Without saying another word, they began moving toward the car as quickly as they could. Courtney pushed branches out of her way as she stumbled forward, getting covered in even more snow. The snow infiltrated her sweater and her jeans, yet she barely registered the sensation.
She reached the SUV first, a moment before Jeremy. "Reyna!" she called out. And then, her memory returning in a final burst, "Harris! Melanie!" Courtney remembered now there had been five of them in all. She, Reyna, Jeremy, and then Harris and Melanie: two friends of Jeremy's from his church youth group who happened to be a couple. They'd come along on the ski trip too. She didn't know them that well, but they'd all had a good time together, skiing and partying in Pagosa Springs.
I just can't believe things ended up this way, Courtney thought.
Jeremy moved behind Courtney and went past her, starting to yell out names too. At first, there was no response from inside the SUV. Courtney was trying to think about where everyone had been sitting. She knew Jeremy had been driving -- it was his parents' Ford Explorer -- and she'd been sitting next to him up front. But Reyna had been in the backseat with Harris and Melanie.
Courtney tugged on the doors and tried to get inside, but couldn't. The car had been reconfigured by the accident, all the doors and windows jumbled into one another, like it had been through a trash compactor. Automatically, Courtney kept calling the names of her friends over and over. Jeremy was doing the same, a distant echo now at the far side of the vehicle.
Courtney was almost startled to hear a voice suddenly answer from inside the SUV. "Court?" she heard it say weakly. "Is that you?" The voice belonged to Reyna.
"It's me!" Courtney said, the words tumbling out in relief. Even if Reyna was injured, at least she was still alive, and that was what mattered most. "You're going to be okay. We'll get you out. Are you hurt?"
"I can't tell," Reyna's voice came back. "But I think I'm trapped in here."
"Reyna, don't move," Jeremy said from the other side of the car. "I'm going to pry open the door."
"Do it fast. It's kind of hard to breathe."
Courtney still couldn't see Reyna even though she was looking through one of the broken passenger windows. The interior of the SUV was just too dark.

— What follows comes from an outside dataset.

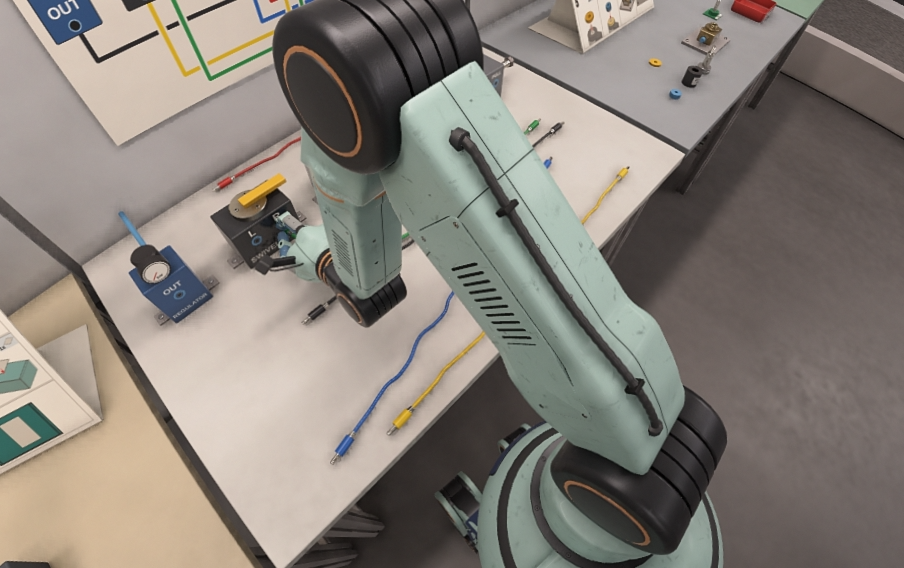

She heard Jeremy grappling unsuccessfully with the door.
"Harris and Mel are in here with me," Reyna managed to add. "They're knocked out, but they're breathing."

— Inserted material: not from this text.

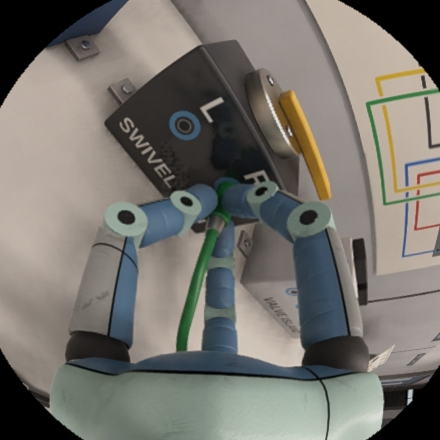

Courtney supposed she should be relieved everyone was still alive, against the odds, but she was scared. They were in the middle of nowhere, off some rural road cutting through the countryside from Pagosa Springs up to Denver. It was a thin, winding road between two mountains, a shortcut that Jeremy had seen on the map and insisted they take for some reason. They'd been lost before they crashed, she now remembered that much. Harris and Jeremy had been arguing over which road would get them home fastest.

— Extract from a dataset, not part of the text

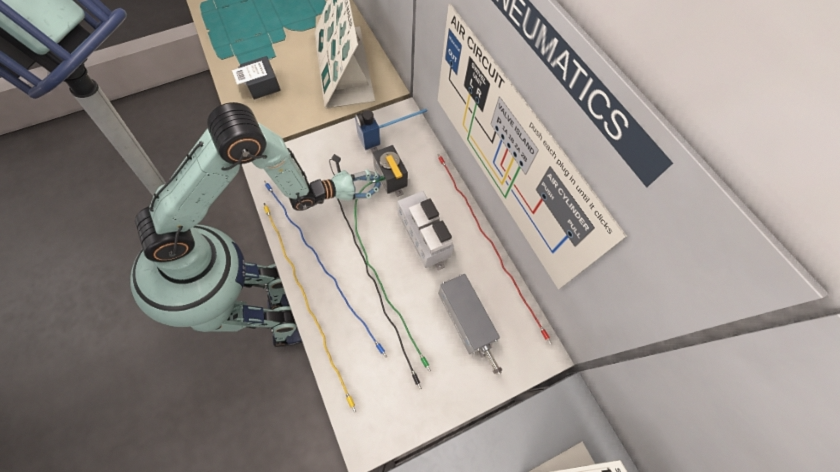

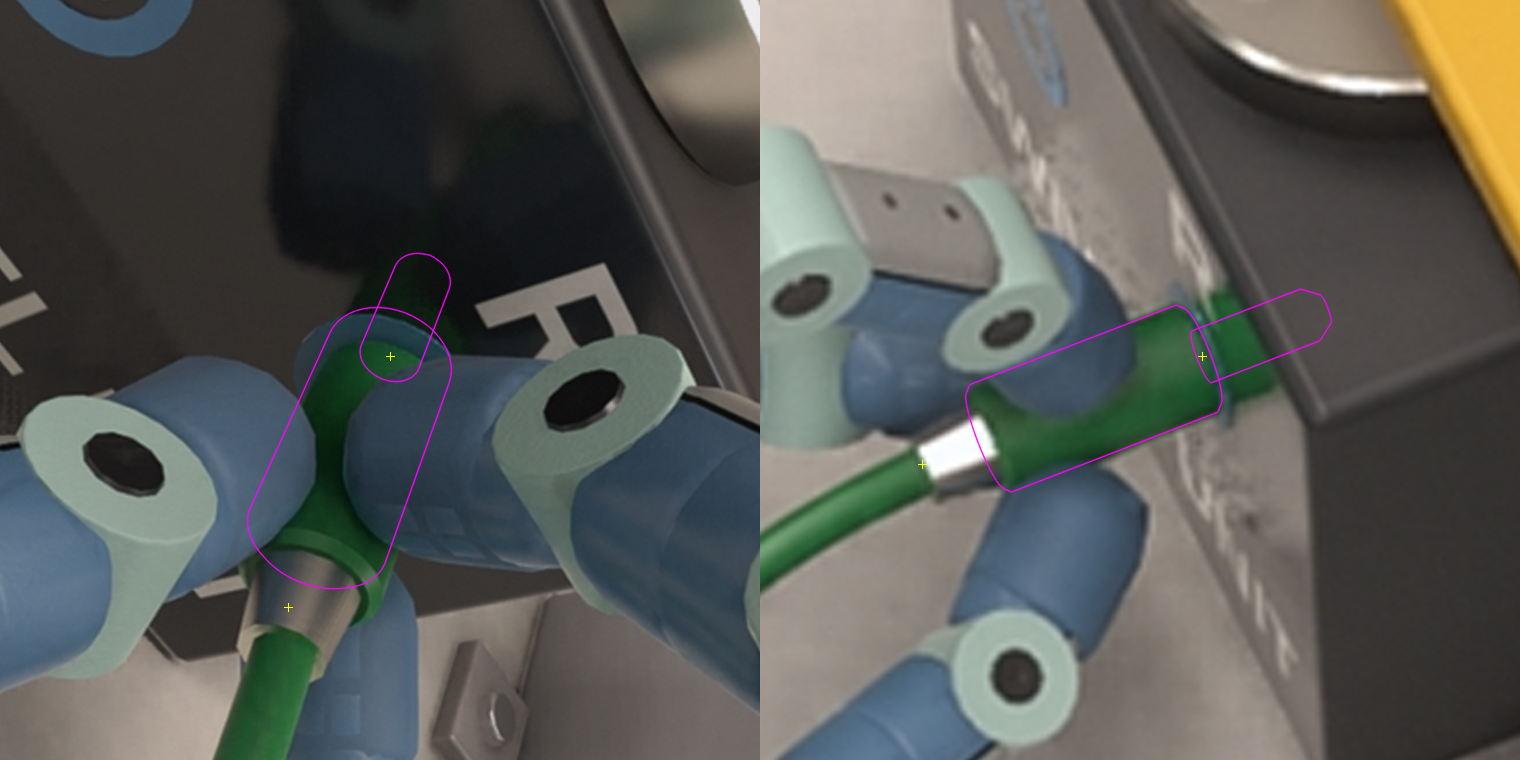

Jeremy came over to Courtney, gripping trees for balance. His face was very pale. "I can't get the door open."
Although Courtney was in pain, especially from her throbbing head, she forced herself to ignore it. She knew they had to get Reyna and the others out of the SUV, that their friends were depending on her and Jeremy to rescue them. She looked at Jeremy, his hand still clutching his side. Neither of them were in good shape, but Reyna, Harris, and Melanie probably had it worse. She swallowed back fear, trying to think of the right thing to do as she stared at the SUV.
"Listen," she said finally. "I have a plan."